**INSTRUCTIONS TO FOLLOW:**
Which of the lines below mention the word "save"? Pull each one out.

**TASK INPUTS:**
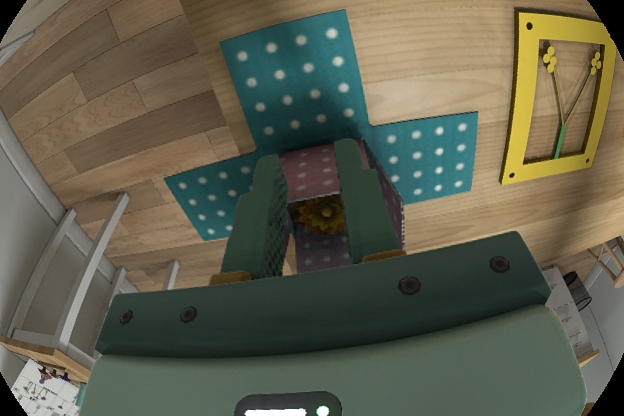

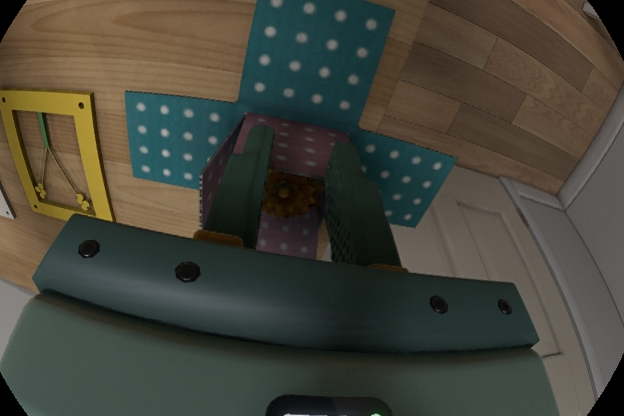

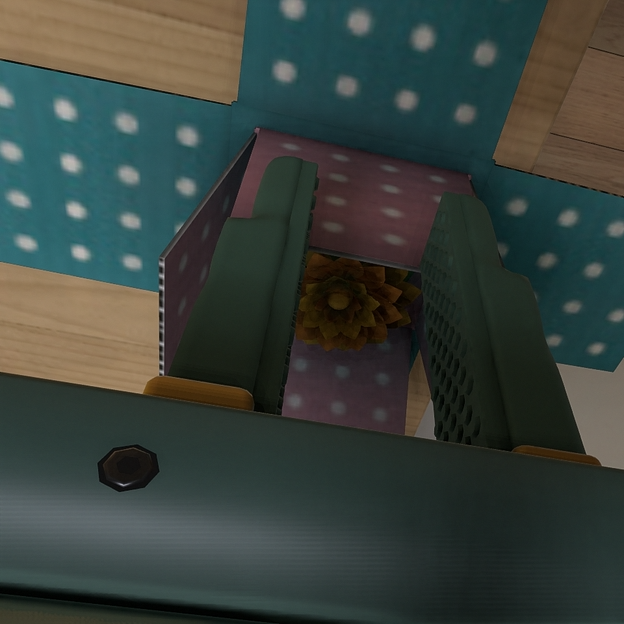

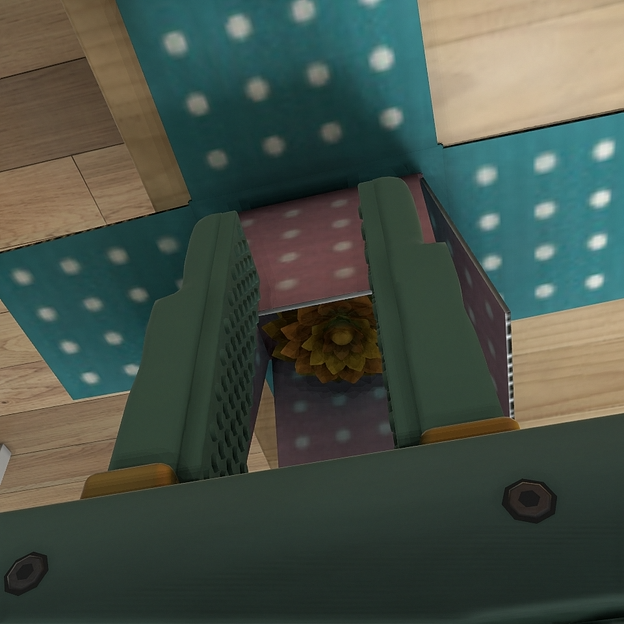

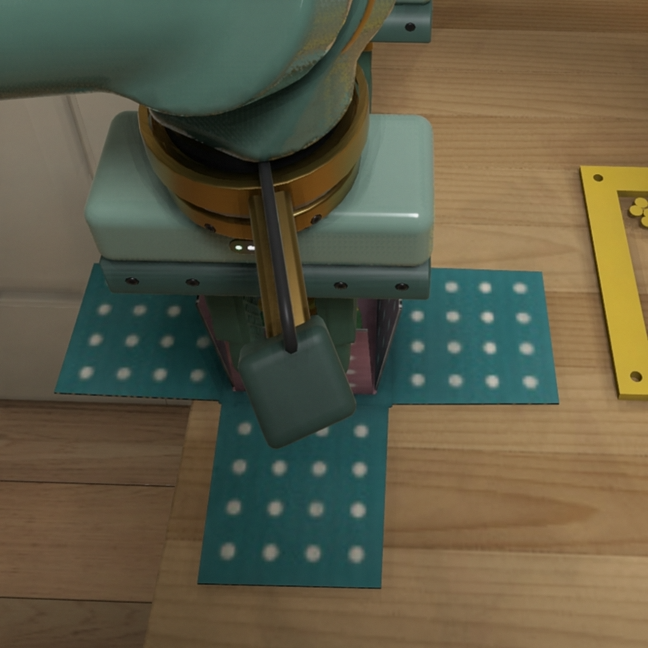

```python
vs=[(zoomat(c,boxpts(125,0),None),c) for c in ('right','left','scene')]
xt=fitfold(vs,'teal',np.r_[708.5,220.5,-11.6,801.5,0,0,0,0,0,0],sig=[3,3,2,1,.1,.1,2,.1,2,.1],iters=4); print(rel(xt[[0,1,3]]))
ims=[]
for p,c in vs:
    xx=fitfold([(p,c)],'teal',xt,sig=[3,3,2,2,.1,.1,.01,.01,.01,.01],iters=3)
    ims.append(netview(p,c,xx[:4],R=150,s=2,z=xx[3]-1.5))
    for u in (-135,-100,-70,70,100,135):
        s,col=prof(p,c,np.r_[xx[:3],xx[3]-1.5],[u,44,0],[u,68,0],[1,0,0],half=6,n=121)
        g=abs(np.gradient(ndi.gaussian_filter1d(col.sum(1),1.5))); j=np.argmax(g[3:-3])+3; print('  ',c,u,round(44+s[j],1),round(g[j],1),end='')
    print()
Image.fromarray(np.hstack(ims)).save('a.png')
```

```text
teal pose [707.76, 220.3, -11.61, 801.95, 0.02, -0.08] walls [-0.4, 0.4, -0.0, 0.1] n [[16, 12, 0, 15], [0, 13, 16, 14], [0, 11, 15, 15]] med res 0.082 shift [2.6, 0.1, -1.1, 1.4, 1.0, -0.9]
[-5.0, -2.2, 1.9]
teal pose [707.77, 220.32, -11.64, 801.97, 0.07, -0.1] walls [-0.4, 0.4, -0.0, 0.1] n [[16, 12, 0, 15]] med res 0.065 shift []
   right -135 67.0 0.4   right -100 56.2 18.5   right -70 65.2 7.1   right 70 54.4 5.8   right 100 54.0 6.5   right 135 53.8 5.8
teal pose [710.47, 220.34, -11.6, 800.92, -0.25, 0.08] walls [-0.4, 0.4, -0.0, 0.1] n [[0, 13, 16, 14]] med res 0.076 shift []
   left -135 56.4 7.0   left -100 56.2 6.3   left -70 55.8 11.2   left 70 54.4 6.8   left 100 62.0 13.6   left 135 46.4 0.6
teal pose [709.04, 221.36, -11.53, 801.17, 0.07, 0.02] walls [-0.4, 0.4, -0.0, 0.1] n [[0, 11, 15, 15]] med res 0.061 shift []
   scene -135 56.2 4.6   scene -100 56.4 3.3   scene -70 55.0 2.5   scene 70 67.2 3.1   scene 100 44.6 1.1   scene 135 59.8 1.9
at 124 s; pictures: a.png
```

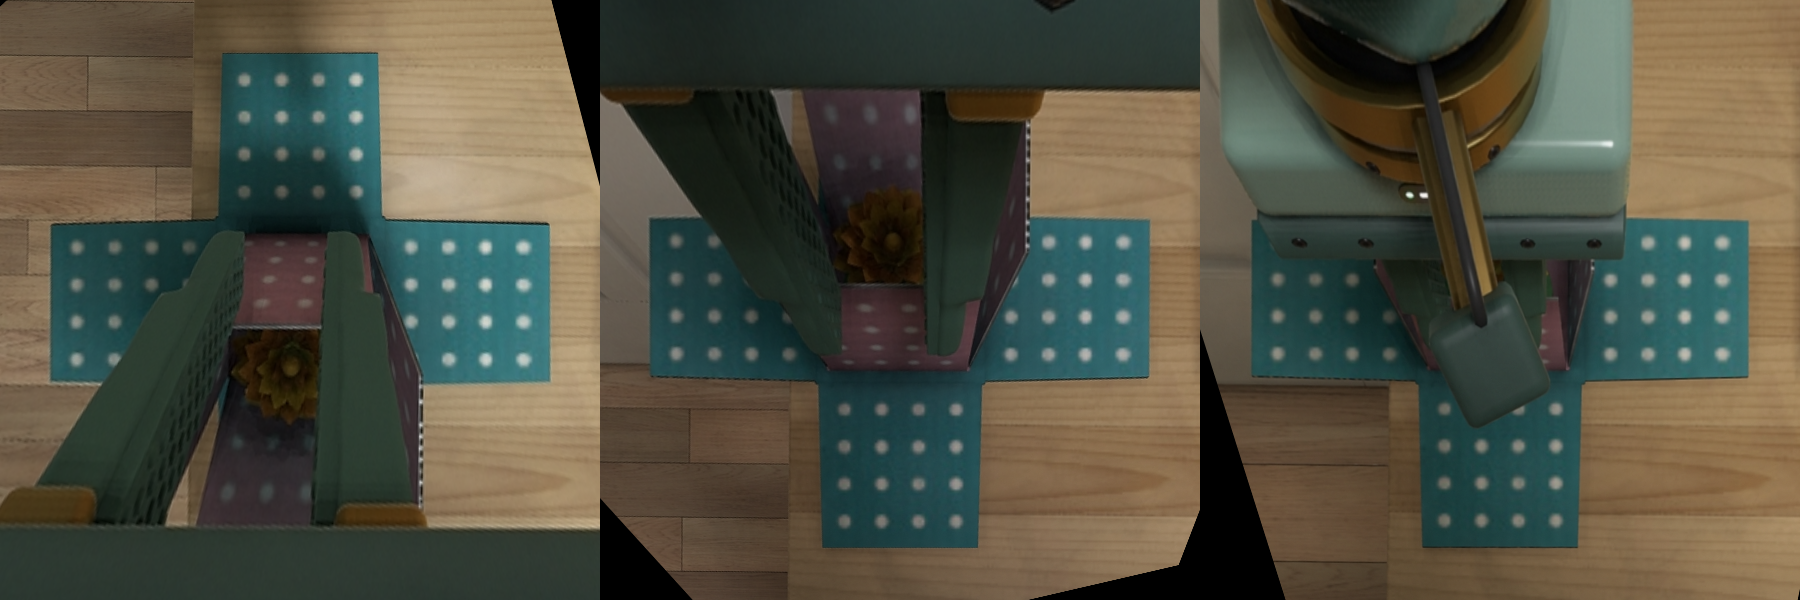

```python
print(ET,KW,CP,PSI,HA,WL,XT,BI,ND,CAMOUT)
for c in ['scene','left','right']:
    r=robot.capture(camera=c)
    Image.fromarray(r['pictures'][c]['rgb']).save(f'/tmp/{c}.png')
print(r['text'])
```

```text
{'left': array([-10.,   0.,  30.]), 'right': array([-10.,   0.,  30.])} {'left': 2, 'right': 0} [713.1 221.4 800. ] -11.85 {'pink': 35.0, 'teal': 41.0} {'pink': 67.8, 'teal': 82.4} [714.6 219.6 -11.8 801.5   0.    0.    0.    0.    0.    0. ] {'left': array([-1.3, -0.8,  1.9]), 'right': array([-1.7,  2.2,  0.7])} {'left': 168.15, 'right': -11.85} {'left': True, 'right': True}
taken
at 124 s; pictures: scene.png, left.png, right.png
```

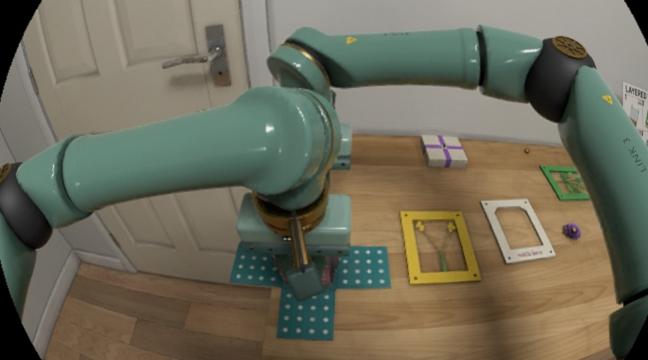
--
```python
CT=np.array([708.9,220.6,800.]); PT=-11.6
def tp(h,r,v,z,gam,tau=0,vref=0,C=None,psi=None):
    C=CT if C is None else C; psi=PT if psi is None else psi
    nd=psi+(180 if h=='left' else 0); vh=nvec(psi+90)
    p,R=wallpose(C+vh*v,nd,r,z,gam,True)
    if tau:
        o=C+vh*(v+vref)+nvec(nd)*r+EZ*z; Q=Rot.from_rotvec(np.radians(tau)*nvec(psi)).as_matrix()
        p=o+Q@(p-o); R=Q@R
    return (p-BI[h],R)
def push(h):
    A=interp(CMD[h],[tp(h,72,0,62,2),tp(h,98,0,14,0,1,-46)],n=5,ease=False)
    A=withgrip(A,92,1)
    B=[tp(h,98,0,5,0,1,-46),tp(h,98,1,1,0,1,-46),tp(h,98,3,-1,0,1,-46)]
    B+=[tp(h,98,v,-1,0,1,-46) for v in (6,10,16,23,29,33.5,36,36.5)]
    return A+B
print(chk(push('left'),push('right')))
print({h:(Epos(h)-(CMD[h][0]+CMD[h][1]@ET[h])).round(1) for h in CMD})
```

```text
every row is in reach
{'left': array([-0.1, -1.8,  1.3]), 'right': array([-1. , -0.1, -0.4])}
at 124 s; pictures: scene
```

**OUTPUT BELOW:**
Image.fromarray(np.hstack(ims)).save('a.png')
    Image.fromarray(r['pictures'][c]['rgb']).save(f'/tmp/{c}.png')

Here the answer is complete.